Indus Valley Civilization is one of the original four ancient civilizations - Egyptian, Mesopotamian, Chinese, and Indus Valley.
Indus Valley is not India, and India is not Indus Valley. They are unrelated. The word India does not come from Indus Valley Civilization as popularly believed. India is a word used by European explorers for all natives: American Indians, Mayan Indians etc. They also used it for all lands they found e.g. West Indies and East Indies.
India is a 77 year old 'Soft State' (Bernard D. Nossiter, 1970) that was created by the British when they left South Asia in 1947. They bunched together heterogenous groups into the British Empire. Ethnicity, cultures, religion, mattered less to the British interested only in resources and market for its goods.
The historic and correct name for what is ‘India’ today is 'Hind' or 'Hindustan' (stan means land) for its Hindu religion and culture. Indus Valley is a distinct 3000 years old civilization with its own completely different culture, ethnicity, values, religion, mindset, food, language, and history.
Sikh religion is the only home-grown native philosophy of the people of Indus Valley Civilization.
The city of Sirhind (head or gateway/frontier of Hind) was demarcation between the Indus Valley Civilization and Hind/Hindustan. Sirhind has now been renamed to Fatehgarh Sahib as it was conquered (fateh) by the Sikh General Banda Singh Bahadar on May 1710.

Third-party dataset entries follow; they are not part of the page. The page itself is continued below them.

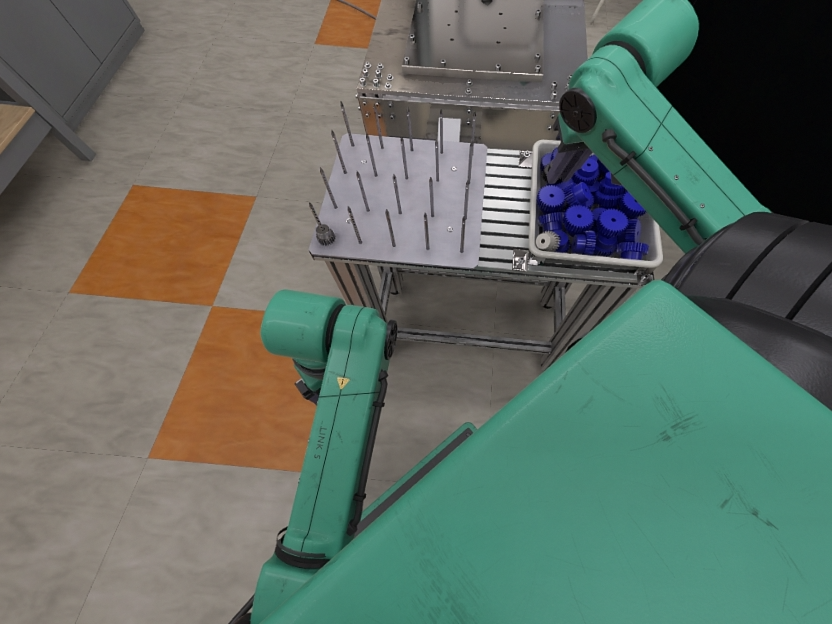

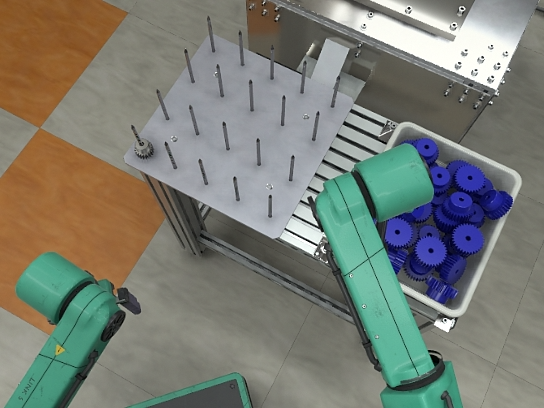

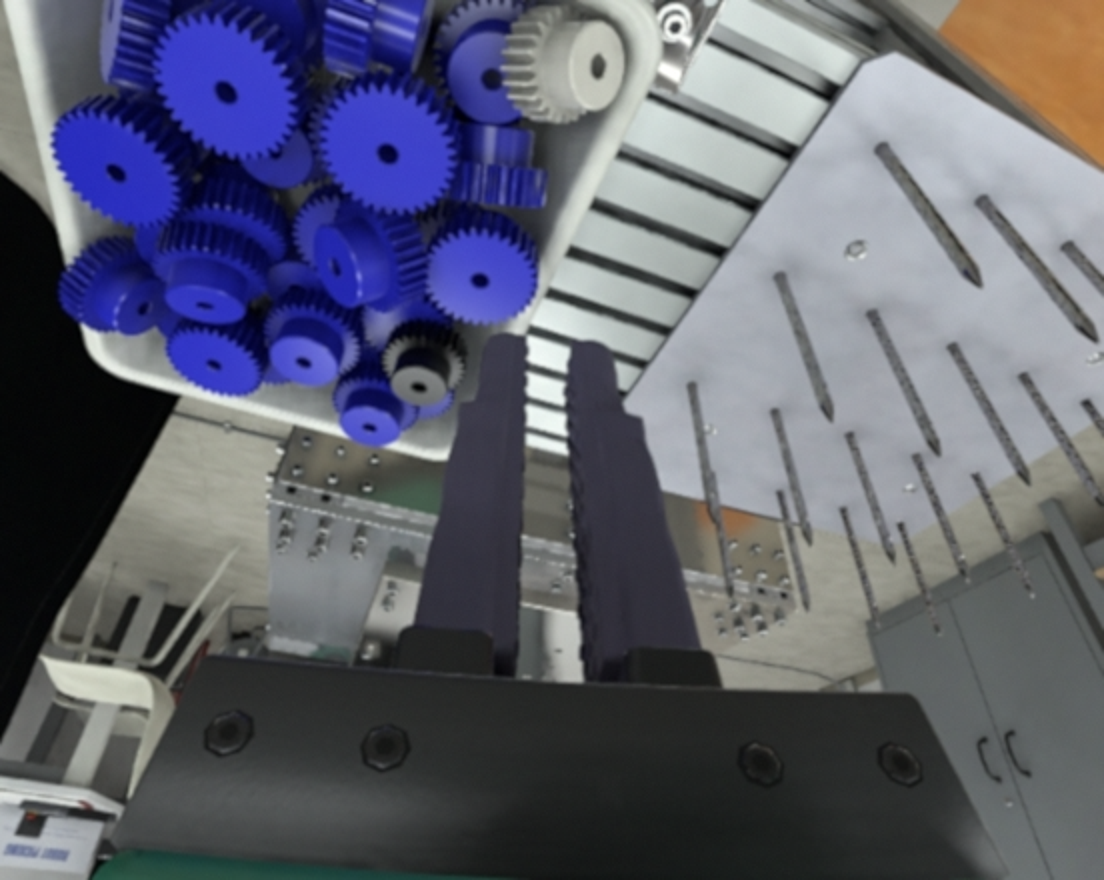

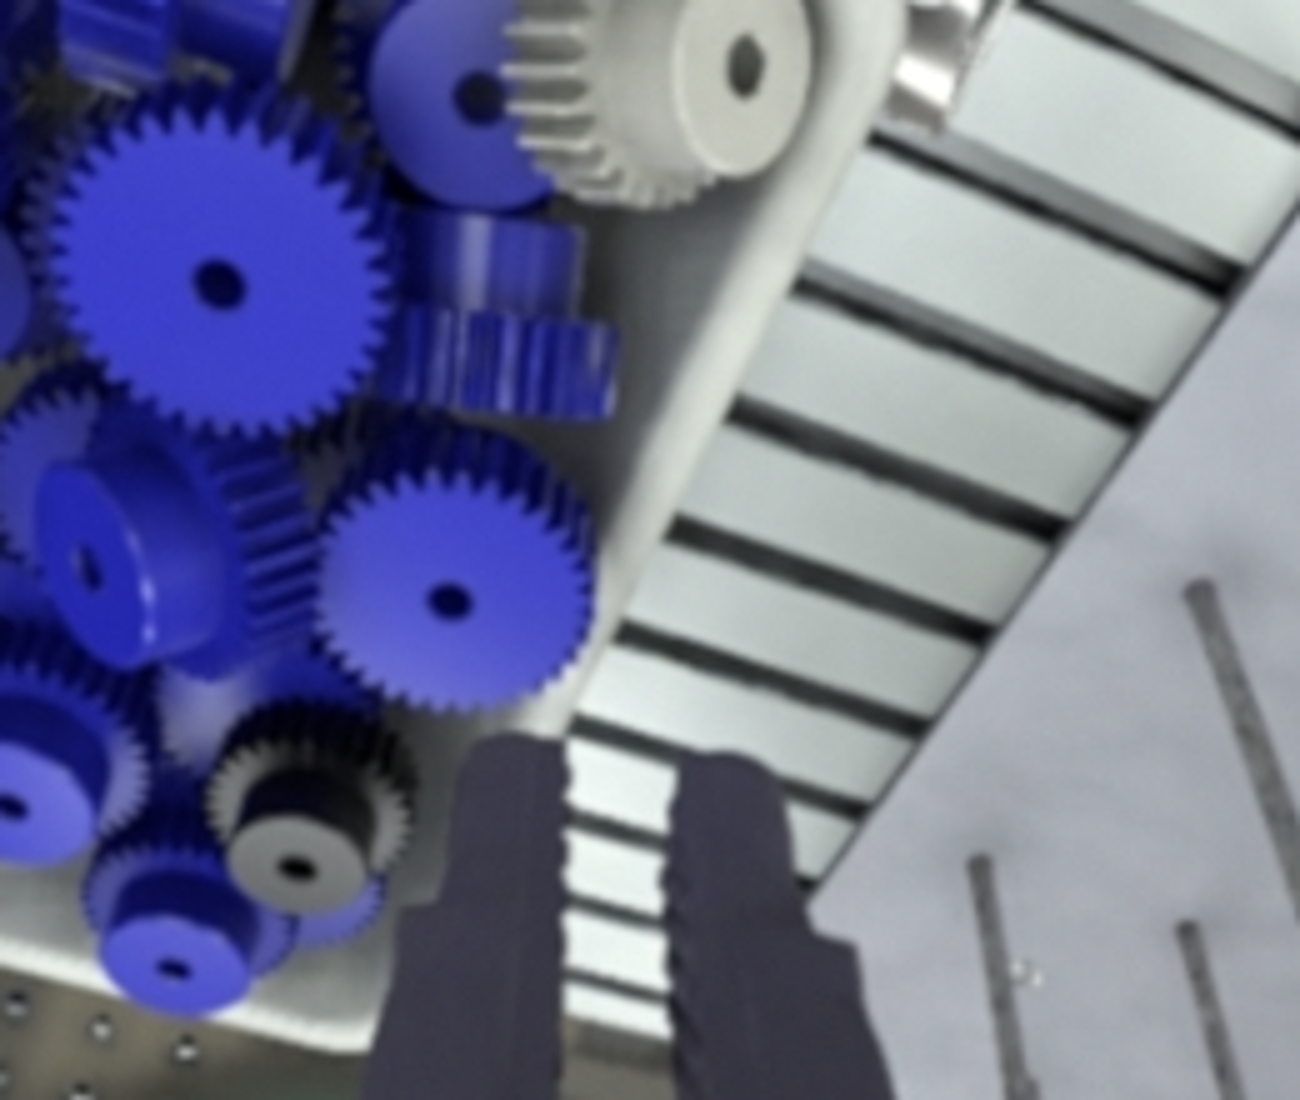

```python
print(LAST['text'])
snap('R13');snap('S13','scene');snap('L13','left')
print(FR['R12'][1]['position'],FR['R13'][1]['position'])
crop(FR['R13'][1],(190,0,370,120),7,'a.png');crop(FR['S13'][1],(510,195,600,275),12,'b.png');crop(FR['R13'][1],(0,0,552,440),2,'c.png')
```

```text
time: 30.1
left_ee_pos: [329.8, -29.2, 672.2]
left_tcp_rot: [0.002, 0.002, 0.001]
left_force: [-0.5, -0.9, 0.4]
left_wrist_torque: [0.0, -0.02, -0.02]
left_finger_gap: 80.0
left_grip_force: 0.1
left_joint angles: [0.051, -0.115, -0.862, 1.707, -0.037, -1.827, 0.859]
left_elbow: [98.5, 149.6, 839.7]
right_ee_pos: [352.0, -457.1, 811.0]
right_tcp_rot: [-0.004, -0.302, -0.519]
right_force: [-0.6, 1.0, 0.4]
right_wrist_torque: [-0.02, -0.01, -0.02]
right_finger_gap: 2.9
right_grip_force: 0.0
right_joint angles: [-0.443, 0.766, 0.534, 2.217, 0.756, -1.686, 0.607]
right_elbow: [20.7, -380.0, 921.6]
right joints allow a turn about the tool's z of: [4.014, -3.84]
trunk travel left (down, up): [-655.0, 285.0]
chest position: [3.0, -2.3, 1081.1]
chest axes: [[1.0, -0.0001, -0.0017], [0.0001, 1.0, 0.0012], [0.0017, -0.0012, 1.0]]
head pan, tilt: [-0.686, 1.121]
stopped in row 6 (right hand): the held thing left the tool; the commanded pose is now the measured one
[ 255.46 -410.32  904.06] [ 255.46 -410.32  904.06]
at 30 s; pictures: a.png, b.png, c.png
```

Indus Valley Civilization and India have nothing in common. They have as much in common as bear and beer. In short, nothing in common.
Sikhs are descendants of the ancient 3000+ year old Indus Valley Civilization and Sikh religion is the only home grown philosophy of the civilization.
What is referred to partition of India in 1947 was the partition of the Indus Valley Civilization. Western part was absorbed by Pakistan as Panjab. Eastern part was absorbed by Hind/Hindustan into India as Punjab.